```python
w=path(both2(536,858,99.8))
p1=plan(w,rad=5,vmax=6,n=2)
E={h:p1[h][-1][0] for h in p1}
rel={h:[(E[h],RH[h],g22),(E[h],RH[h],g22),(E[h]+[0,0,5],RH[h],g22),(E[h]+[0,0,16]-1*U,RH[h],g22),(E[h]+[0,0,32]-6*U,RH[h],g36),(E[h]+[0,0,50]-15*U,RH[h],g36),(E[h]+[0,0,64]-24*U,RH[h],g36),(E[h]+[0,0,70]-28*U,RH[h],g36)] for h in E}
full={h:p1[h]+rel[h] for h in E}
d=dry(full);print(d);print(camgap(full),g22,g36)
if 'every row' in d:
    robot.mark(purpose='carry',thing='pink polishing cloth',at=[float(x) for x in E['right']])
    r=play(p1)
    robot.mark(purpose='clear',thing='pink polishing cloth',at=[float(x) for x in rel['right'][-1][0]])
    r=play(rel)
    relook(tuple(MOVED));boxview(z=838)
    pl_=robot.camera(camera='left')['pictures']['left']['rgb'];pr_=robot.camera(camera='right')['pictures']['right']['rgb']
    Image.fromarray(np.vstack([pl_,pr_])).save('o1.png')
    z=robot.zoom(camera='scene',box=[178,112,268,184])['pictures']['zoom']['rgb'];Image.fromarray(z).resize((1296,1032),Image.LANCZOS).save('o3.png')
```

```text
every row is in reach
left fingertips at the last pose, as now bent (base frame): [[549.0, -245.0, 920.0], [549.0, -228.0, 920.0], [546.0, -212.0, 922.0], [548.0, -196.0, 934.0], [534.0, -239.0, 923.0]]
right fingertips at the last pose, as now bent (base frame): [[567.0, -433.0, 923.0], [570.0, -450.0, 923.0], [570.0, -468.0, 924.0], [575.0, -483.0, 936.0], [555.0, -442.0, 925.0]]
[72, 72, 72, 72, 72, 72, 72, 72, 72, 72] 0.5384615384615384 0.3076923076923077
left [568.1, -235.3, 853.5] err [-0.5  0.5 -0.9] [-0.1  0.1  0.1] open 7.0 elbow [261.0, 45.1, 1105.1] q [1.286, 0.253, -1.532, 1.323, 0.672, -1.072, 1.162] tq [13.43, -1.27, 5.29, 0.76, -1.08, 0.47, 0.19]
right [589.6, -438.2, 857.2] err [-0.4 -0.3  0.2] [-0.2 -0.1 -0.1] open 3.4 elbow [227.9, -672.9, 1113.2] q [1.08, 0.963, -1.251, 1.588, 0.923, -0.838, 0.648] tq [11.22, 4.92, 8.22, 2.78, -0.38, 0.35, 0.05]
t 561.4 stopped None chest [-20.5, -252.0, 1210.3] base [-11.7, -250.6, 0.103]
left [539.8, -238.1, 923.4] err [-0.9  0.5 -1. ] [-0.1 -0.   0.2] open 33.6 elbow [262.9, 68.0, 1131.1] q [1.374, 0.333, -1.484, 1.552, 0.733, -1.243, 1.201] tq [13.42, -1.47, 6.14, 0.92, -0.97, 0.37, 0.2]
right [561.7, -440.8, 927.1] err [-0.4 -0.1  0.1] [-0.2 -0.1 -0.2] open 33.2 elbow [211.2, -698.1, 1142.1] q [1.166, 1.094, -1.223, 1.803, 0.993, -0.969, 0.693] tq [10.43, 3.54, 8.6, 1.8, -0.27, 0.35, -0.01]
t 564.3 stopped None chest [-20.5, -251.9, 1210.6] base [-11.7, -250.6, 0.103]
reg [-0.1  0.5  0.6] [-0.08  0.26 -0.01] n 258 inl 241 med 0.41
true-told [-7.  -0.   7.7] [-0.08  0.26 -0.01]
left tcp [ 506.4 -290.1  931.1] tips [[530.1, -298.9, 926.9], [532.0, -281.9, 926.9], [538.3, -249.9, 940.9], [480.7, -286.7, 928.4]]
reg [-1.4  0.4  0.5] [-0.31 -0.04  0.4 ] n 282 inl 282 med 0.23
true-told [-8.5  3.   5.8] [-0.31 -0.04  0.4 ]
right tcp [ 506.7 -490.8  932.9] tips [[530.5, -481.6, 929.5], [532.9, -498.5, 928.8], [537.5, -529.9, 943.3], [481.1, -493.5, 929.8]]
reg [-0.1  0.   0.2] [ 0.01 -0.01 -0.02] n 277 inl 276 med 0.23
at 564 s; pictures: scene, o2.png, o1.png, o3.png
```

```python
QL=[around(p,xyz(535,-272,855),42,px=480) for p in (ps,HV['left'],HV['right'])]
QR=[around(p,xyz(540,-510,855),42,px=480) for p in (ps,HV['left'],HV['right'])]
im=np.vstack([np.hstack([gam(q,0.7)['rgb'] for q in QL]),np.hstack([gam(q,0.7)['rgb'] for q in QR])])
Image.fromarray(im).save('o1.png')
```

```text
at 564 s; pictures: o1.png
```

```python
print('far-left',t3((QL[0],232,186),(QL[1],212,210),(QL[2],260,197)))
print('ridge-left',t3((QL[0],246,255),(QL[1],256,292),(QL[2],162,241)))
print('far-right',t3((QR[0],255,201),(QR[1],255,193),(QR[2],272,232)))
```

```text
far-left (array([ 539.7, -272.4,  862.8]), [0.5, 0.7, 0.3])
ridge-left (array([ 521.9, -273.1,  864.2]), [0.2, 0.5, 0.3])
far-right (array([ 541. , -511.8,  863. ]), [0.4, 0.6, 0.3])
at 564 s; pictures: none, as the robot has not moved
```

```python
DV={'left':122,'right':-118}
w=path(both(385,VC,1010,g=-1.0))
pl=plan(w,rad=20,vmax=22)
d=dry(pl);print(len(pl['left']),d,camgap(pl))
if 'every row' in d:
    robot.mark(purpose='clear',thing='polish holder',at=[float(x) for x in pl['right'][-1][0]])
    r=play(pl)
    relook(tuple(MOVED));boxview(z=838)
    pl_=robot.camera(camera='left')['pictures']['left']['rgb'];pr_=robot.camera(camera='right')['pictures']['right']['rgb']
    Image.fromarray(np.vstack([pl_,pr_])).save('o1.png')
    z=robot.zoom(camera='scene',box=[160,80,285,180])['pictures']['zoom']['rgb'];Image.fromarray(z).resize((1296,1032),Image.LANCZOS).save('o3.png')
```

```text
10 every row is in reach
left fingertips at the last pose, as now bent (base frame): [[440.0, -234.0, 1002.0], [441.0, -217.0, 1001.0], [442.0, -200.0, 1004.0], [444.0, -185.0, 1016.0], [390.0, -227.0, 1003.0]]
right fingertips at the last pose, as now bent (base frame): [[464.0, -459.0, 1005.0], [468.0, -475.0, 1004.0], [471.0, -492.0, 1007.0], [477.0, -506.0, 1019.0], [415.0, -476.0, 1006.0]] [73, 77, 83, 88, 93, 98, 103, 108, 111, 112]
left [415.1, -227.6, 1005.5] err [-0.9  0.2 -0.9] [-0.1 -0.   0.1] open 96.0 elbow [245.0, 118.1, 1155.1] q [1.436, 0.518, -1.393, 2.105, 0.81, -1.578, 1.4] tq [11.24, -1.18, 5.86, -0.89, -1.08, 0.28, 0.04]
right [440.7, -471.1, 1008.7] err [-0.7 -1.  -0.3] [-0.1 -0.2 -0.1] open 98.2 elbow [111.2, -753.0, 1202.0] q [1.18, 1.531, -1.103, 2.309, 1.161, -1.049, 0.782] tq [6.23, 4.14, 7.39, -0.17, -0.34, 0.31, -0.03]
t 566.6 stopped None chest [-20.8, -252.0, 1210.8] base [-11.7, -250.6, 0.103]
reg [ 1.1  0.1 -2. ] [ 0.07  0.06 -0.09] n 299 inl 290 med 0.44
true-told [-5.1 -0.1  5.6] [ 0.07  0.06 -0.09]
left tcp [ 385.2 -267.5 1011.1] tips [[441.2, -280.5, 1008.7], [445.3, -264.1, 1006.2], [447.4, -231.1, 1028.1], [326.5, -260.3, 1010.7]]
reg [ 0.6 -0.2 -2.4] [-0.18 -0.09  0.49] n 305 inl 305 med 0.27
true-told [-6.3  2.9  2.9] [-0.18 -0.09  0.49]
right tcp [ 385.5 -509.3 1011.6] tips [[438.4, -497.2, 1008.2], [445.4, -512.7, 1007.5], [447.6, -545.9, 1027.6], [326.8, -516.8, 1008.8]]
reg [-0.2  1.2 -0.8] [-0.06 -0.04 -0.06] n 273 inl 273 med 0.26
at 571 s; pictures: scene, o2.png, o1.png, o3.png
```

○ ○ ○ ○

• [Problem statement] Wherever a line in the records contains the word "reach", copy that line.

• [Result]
every row is in reach
10 every row is in reach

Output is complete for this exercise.